Any way you cut it: he was giving the impression to shareholders there was a strong probability of this happening (heck, theres a probability that the drug wouldnt work at all----why didn't he say that???). He didn't say it WOULD happen...but it was inferred...OR HE WOULD HAVE NEVER SAID IT IN THE FIRST PLACE.
Either way, I believe many investors were taking the bet (on his words) that the 2nd interim would lead to an NDA. Those investors gambled, and lost. I believe, along with the overall market, this is why ARIA has been deflated 25% or more since the announcement that the trial would proceed to the end.
From my point of view, if I go by Dr. Berger's words, to me, it says his calculations on the efficacy of Ridaforolimus in the SUCCEED trial are "off", and it calls into question the overall success of the trial IMO. Clearly, he was counting on the drug being powerful enough to show a statistical significance at the interim - it didn't. Why? It's possible the drug isn't showing strong efficacy, or it's possible the placebo group is progressing longer. Or, the DMC just didn't want to end the trial because the arms are too close right now at the interim.
Either way you cut it, the trial is continuing because the drug didn't meet the criteria to stop the trial - which, is a negative IMO - --but isn't a disaster...the trial still continues.
Wallstarb, you are correct.
In the case we are speaking about, Ariad...

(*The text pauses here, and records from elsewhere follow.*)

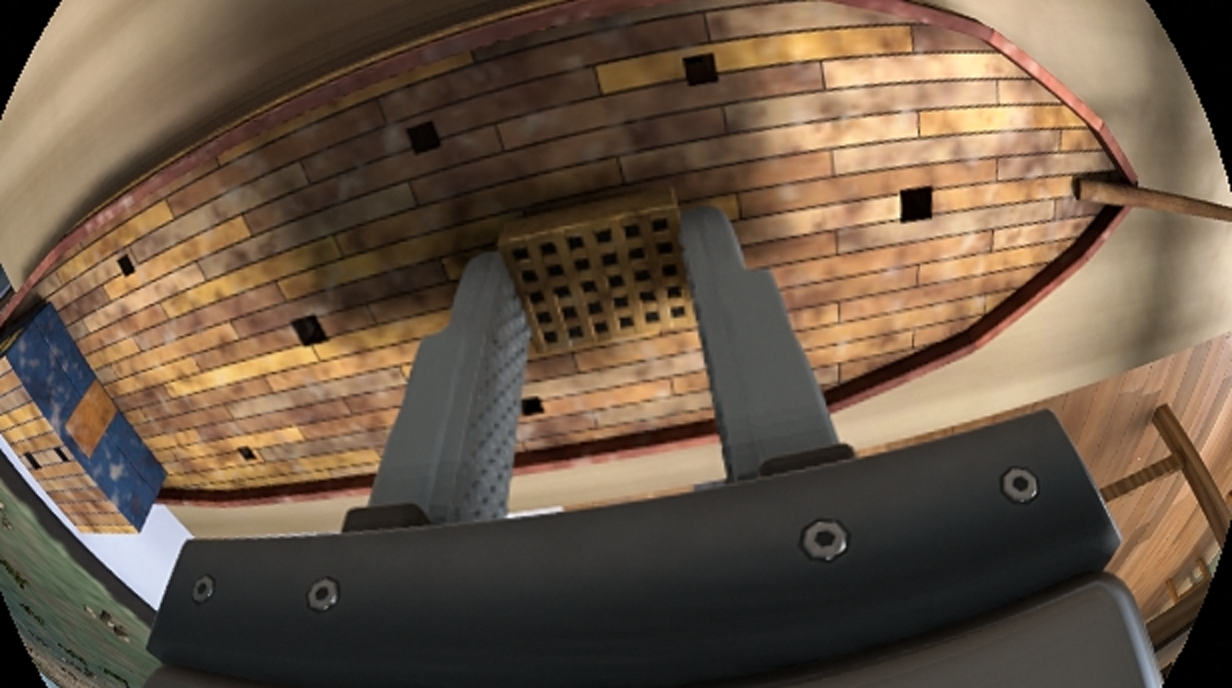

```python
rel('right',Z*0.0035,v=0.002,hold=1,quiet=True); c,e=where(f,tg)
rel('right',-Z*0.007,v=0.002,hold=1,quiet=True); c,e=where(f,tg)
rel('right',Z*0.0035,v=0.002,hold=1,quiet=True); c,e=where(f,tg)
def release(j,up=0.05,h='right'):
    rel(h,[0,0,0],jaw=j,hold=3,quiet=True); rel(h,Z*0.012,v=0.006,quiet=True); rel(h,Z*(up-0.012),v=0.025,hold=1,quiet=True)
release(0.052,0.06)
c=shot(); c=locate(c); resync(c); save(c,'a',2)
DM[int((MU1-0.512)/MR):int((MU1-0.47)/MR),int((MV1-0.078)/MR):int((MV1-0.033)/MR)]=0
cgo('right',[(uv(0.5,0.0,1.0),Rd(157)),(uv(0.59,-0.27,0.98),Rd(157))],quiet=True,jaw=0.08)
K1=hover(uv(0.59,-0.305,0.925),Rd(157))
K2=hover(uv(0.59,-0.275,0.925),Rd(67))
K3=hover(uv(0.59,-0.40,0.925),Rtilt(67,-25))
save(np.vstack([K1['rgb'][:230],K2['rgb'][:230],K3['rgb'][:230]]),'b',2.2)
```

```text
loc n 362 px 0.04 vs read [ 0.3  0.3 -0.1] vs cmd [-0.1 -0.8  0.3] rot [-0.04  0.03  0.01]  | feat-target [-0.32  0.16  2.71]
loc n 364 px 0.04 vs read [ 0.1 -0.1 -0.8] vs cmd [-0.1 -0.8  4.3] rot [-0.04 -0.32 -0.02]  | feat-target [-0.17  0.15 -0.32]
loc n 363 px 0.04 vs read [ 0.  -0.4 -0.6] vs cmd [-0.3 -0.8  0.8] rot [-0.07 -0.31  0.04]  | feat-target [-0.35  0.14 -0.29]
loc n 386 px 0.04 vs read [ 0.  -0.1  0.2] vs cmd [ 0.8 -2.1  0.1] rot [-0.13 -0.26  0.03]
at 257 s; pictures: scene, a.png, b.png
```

If I own 1,000,000 shares of ARIA at $2.00 and the stock has 110,000,000 shares issued and outstanding, I own just under one (1) percent of the company.
If ARIA has releases news and immediately issues 20,000,000 shares at $10, regardless of where the shares are issued (at this price: $10), ARIA now has 130,000,000 shares issued and outstanding....***and now my 1,000,000 shares (1% ownership) is **DILUTED** down to .0075% (ie., my ownership is now down to 3/4 of 1%). No way around it: my ownership in ARIA has been diluted.

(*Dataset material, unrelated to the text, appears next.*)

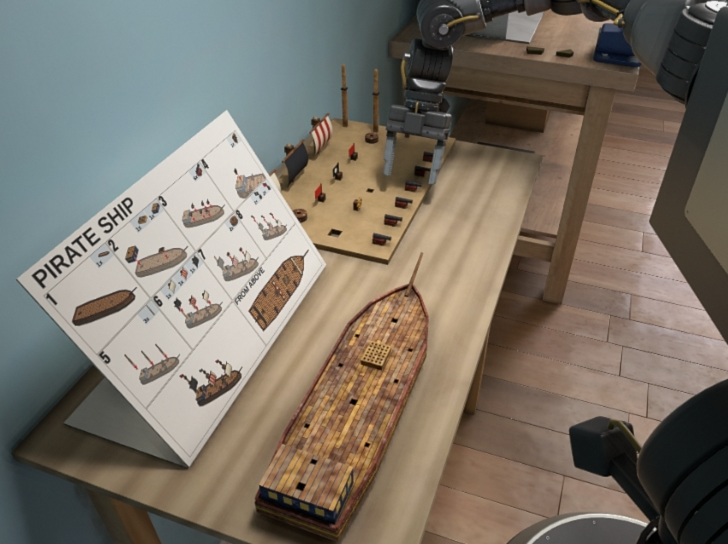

I don't understand how someone cannot understand the basic principals of dilution and be invested in the market.
Dilutions suck any way you cut it (tell that to the CTIC bagholders). ARIA is a diluted mess now, too (the company issued something like 40 million shares since the Merck partnership at terrible valuations).
Dilutions to the public and private markets through PIPES are brutal.
Dilution as an investment from a large entity (ie., if Merck, in the example above, bought 20,000,000 shares at $10, would be fabulous - - because these types of investments aren't in the habit of dumping their shares----they're a buy and hold approach)----those types of dilutions are highly positive and a good sign.
All too often biotech companies participate in the former --the pump and dump, raise money on any pump. Meanwhile, the participants are generally well versed on when the deal is coming and have shorted into the deal.
Why do you keep making these kinds of statements?